I closed the door, glad of the silence, happy to be away from Diana’s meanness and from witnessing Selden’s corrupting influence on Ellie. Seconds later there was a knock on my door.
“It’s me,” Ellie said, peeking around the door looking as wary as a child. “I’ve been sent to tell you it’s okay. Jules sent them all downstairs into Gus’s man cave.”
“I really am tired.” The pregnancy had me in bed most nights before Jim. I didn’t want to talk. I knew she’d want bolstering, and I wasn’t sure I was the person to do it. Ellie could convince herself of most anything, and I didn’t want to help convince her she was in love with P. G. Gryce and his prim starchiness after witnessing him and Viola at dinner.
“Come back down,” she said. “Julia will fret all night if you don’t.”
“Tell her I already had my nightgown on,” I said, though I was still dressed. I went in the bathroom and started brushing my teeth.
Ellie sat on the edge of the bed, champagne glass in her hand. “What did I tell you about Gryce?”
“A regular Ranger Rick,” I said after I’d rinsed out my mouth. “You weren’t kidding.” Here it comes, I thought. I was used to hashing over men with Ellie. We’d done it regularly when we’d both been living in New York. Truth be told I got a little thrill out of it. My dating life had never been as exciting as hers. And it was touching to me that she seemed to value my opinion, though I’d never understood why. I was less experienced with men than she, and certainly less glamorous.

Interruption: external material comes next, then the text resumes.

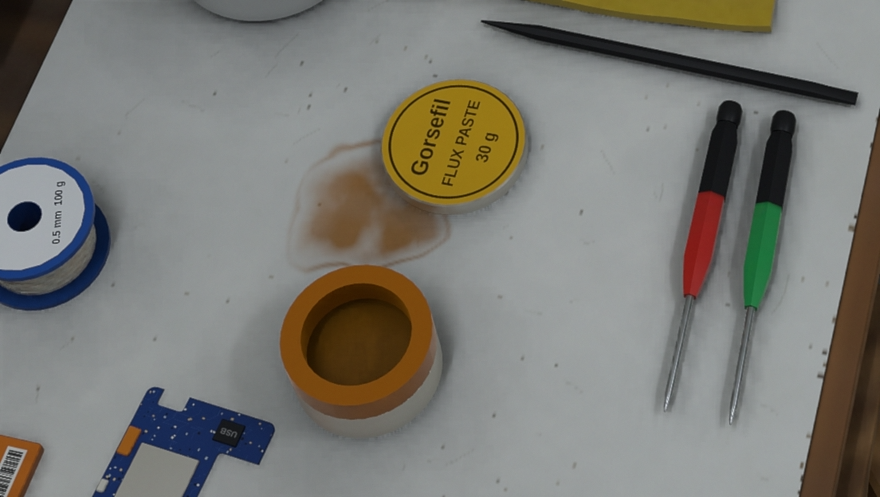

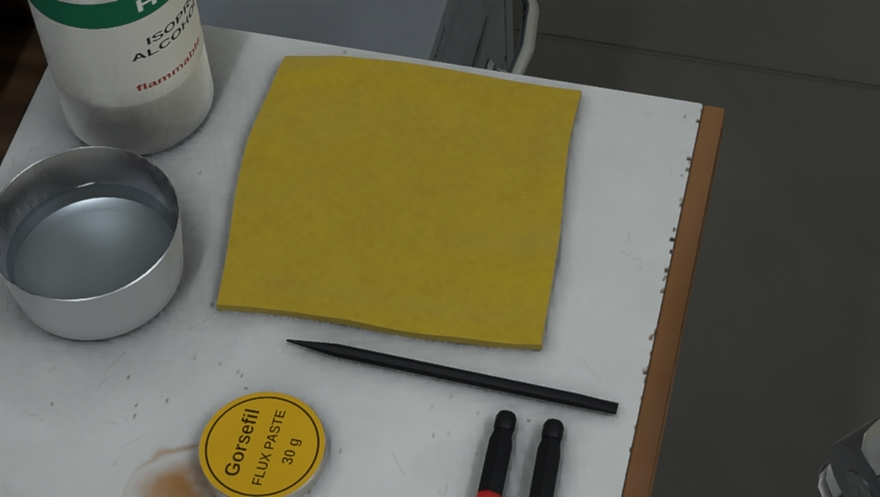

“But nice,” she said. “I’d never have to worry about cheating or other women or anything.” It was certainly true that a man like P. G. would never stray sexually.
“Not with him, no,” I said. “Definitely a one-woman type if you ask me.”
“And smart. Interesting I guess.”
I nodded. Though P. G. seemed to have the farthest thing from an original and exploratory mind, I suppose he’d been to the proper schools.
“And rich of course.”
And there it was. “Of course,” I said, smiling.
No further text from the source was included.